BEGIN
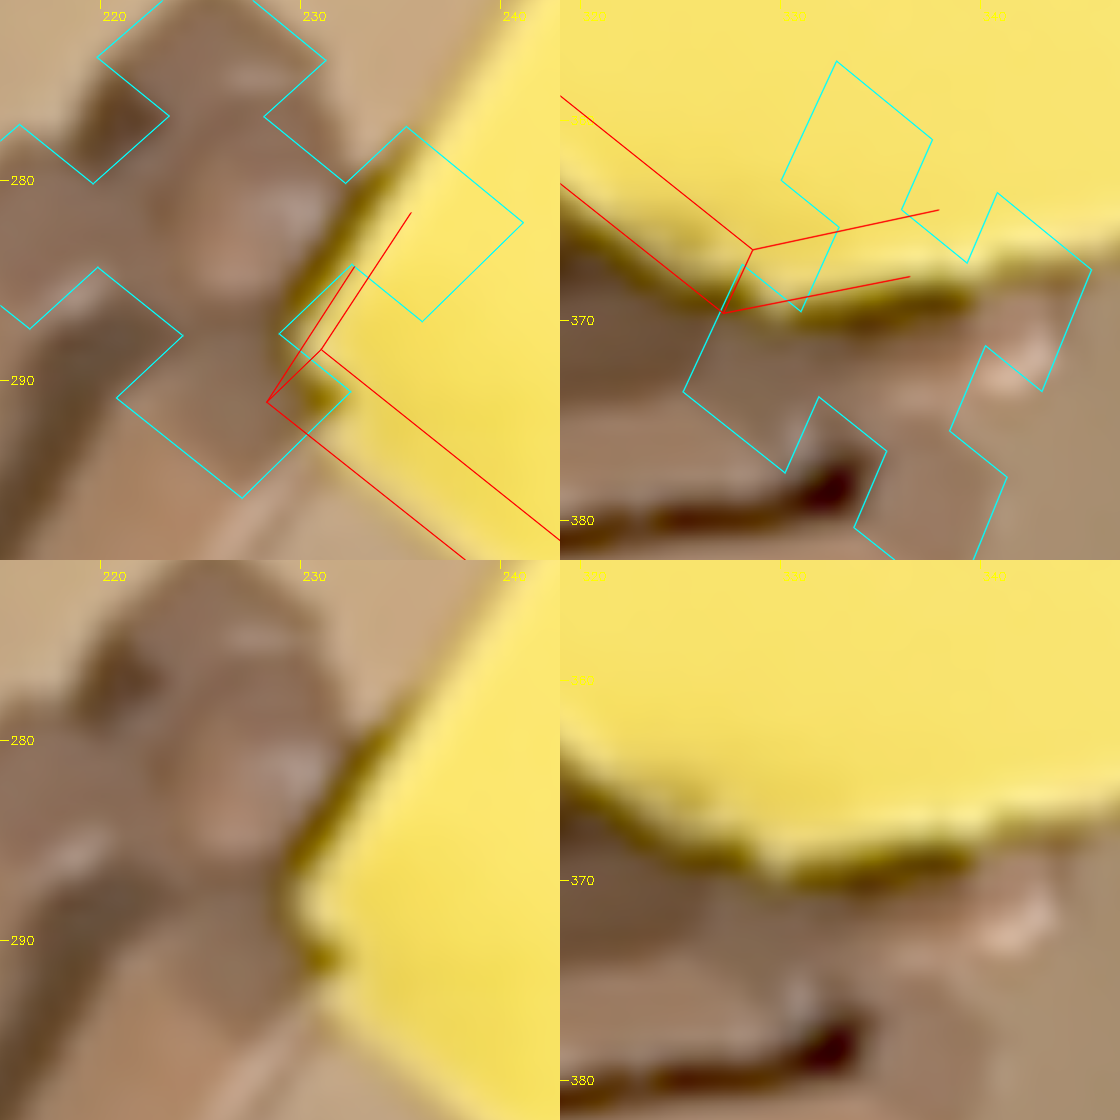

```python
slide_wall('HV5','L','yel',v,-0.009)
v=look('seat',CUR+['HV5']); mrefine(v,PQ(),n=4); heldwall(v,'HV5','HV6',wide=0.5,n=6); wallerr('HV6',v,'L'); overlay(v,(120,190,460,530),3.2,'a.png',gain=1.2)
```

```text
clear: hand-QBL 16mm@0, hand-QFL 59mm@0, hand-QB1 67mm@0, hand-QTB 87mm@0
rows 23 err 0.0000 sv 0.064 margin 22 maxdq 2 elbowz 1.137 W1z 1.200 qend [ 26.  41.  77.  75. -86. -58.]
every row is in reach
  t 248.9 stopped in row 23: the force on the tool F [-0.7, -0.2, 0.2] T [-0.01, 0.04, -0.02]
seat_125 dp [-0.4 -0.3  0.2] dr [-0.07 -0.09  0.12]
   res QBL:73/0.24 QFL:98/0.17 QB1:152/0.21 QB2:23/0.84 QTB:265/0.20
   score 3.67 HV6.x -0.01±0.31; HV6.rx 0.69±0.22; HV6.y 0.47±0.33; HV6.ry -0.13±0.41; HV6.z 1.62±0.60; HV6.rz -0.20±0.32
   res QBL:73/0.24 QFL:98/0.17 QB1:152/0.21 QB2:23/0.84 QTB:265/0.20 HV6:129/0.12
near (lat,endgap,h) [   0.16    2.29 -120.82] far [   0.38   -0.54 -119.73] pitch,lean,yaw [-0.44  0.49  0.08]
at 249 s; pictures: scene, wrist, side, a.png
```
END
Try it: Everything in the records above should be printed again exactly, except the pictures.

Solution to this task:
```python
slide_wall('HV5','L','yel',v,-0.009)
v=look('seat',CUR+['HV5']); mrefine(v,PQ(),n=4); heldwall(v,'HV5','HV6',wide=0.5,n=6); wallerr('HV6',v,'L'); overlay(v,(120,190,460,530),3.2,'a.png',gain=1.2)
```

```text
clear: hand-QBL 16mm@0, hand-QFL 59mm@0, hand-QB1 67mm@0, hand-QTB 87mm@0
rows 23 err 0.0000 sv 0.064 margin 22 maxdq 2 elbowz 1.137 W1z 1.200 qend [ 26.  41.  77.  75. -86. -58.]
every row is in reach
  t 248.9 stopped in row 23: the force on the tool F [-0.7, -0.2, 0.2] T [-0.01, 0.04, -0.02]
seat_125 dp [-0.4 -0.3  0.2] dr [-0.07 -0.09  0.12]
   res QBL:73/0.24 QFL:98/0.17 QB1:152/0.21 QB2:23/0.84 QTB:265/0.20
   score 3.67 HV6.x -0.01±0.31; HV6.rx 0.69±0.22; HV6.y 0.47±0.33; HV6.ry -0.13±0.41; HV6.z 1.62±0.60; HV6.rz -0.20±0.32
   res QBL:73/0.24 QFL:98/0.17 QB1:152/0.21 QB2:23/0.84 QTB:265/0.20 HV6:129/0.12
near (lat,endgap,h) [   0.16    2.29 -120.82] far [   0.38   -0.54 -119.73] pitch,lean,yaw [-0.44  0.49  0.08]
at 249 s; pictures: scene, wrist, side, a.png
```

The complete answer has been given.